Black Death (2010)

Dublin Core

Title

Black Death (2010)

Subject

The Calamitous Fourteenth Century
Peasants, Townspeople, and Social Life
Religious Orders

Description

Black Death (2010) takes place in England during the fourteenth-century plague, or the pestilence, as the film refers to it. The film follows Osmund as he goes on a most traumatic journey, transforming him from a young and naïve monk to a witch hunter, blinded by his own guilt. A knight named Ulric and his men arrive at Osmund’s monastery seeking a guide to a village that’s been untouched by the plague. Osmund volunteers so that he can meet the girl, Averill, he loves in a place not far from the village that Ulric is seeking. The journey to the village is a long and dangerous one and when it comes time for Osmund to sneak away to meet Averill, he finds only her bloody clothes and believes her to be dead.

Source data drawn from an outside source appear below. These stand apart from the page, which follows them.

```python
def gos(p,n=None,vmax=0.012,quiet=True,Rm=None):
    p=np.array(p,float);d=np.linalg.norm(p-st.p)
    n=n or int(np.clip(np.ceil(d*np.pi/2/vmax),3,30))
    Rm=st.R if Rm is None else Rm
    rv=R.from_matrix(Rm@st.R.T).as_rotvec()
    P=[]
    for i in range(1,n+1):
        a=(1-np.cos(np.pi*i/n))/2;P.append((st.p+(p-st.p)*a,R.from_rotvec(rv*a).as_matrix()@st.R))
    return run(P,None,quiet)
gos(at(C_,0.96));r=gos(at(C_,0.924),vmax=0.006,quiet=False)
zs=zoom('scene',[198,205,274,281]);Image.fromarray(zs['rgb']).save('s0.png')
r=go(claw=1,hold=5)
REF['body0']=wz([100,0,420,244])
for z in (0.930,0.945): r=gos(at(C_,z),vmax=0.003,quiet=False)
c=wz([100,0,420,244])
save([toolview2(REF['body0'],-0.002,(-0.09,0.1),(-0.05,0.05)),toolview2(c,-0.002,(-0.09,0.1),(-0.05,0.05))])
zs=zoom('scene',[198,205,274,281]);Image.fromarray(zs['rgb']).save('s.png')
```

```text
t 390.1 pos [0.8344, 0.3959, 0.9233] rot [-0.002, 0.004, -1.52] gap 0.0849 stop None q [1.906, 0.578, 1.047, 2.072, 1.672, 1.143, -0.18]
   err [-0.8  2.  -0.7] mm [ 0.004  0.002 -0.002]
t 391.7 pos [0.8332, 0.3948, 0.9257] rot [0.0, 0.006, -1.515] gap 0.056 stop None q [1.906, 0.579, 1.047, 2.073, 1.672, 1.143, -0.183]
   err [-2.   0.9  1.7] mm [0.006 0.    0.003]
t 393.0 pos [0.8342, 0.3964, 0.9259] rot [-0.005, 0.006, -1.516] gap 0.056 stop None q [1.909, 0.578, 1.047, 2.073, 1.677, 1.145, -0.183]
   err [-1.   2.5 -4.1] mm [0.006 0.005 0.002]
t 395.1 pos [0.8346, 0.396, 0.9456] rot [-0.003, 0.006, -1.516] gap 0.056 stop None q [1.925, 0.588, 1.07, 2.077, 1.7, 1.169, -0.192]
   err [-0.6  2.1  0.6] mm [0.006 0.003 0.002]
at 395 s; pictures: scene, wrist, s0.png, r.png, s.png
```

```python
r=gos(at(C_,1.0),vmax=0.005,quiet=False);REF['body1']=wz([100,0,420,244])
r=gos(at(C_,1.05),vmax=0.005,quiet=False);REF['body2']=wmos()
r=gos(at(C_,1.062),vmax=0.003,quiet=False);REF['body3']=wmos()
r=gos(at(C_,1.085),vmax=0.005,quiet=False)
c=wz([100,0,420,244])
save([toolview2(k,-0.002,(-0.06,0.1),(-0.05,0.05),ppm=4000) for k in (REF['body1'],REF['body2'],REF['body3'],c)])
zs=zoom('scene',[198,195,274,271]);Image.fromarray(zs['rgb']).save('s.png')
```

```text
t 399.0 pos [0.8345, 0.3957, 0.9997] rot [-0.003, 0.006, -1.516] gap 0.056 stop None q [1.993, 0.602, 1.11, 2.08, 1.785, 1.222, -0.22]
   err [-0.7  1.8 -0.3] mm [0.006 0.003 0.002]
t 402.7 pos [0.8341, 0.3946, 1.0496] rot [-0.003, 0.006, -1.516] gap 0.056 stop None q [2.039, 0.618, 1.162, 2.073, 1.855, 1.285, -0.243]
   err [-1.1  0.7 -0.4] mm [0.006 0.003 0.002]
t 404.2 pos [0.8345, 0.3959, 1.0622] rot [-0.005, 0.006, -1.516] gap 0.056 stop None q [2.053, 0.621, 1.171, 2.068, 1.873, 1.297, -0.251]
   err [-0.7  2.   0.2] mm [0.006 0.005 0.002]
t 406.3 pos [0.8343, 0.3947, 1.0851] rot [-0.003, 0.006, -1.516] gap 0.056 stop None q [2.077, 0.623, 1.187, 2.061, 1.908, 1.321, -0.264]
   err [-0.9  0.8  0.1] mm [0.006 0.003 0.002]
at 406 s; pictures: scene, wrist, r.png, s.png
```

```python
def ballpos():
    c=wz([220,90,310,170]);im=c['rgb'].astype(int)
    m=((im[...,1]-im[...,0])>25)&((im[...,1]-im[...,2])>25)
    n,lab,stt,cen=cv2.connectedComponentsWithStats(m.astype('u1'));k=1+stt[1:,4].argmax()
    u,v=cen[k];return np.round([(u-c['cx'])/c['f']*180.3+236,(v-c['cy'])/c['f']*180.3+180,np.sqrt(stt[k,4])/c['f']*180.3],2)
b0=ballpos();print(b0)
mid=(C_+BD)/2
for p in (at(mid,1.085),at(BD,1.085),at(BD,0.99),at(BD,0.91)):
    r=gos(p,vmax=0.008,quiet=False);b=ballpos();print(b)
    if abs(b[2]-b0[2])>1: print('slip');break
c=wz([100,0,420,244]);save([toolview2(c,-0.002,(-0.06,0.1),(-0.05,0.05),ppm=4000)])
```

When they finally get to the village, things only take a turn for the worse. Warmly welcomed by its leader, Langiva, the group are then drugged, caged, and asked to renounce God. When they refuse, they’re tortured and killed. Langiva attempts to lure Osmund into her cult by telling him that she has brought Averill back to life for him. Believing that she’s in purgatory, and in an attempt to save her soul, Osmund stabs her. Soon after, Ulric reveals he has the pestilence and that the whole village will now be infected. Langiva manages to escape but not before she confesses to Osmund that Averill was never dead until he stabbed her. When we see Osmund last, he is a witch hunter, seeing Langiva in every woman accused of witchcraft.

The film received mixed reviews by both critics and audiences, receiving a 6.4/10 on IMDb and a 70% on Rotten Tomatoes. Alex von Tunzelmann of The Guardian titled his review, “Black death should be burned at the stake,” and Dan Jolin of Empire called it a grubby muddle, “leaving you wishing you were just rewatching The Name Of The Rose instead.” Tim Robey of The Telegraph, however, is impressed by the movie, even going as far as calling it “Bergmanesque.” Even with its star-studded cast (Eddie Redmayne played Osmund and Sean Bean played Ulric), the movie only made $265,318 worldwide.

While the film is not meant to be a historical recreation of the plague or its victims, it does occasionally engage with some real medieval history. In the film, the group encounters a flagellant group flogging themselves down the river. The flagellants were a penitential movement whose popularity increased in thefourteenth century, and they believed that the plague was God’s punishment for sin. The movement engaged in the self-mortification of their flesh and traveled from place to place calling for repentance, motivated by the belief that such displays of penance would bring salvation to Christendom. 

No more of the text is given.